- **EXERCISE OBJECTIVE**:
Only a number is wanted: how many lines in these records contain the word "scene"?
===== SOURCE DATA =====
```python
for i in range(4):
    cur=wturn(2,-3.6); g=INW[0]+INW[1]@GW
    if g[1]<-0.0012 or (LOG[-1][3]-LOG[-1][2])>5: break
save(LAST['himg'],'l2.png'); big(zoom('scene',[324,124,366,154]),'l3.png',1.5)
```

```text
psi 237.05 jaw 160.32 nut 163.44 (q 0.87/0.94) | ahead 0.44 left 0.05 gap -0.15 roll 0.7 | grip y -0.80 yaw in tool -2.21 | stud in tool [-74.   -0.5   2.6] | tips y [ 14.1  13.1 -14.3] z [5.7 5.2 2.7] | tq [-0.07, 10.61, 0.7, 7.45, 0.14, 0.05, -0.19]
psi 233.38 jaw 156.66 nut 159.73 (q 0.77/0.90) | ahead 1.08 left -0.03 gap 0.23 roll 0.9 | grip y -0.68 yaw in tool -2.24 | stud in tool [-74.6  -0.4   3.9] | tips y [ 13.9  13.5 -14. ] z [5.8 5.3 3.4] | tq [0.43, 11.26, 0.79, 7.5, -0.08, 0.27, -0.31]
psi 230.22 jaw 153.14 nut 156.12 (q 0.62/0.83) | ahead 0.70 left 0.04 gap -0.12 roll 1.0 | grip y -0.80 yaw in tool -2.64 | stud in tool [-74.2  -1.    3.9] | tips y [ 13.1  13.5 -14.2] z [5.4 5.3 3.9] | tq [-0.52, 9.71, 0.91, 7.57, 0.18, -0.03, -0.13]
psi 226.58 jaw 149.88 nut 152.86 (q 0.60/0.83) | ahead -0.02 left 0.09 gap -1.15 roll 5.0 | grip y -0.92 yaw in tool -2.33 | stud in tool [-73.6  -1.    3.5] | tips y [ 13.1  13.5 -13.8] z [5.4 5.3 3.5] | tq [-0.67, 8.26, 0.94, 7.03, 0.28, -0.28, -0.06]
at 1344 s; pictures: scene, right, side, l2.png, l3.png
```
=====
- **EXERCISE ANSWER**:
2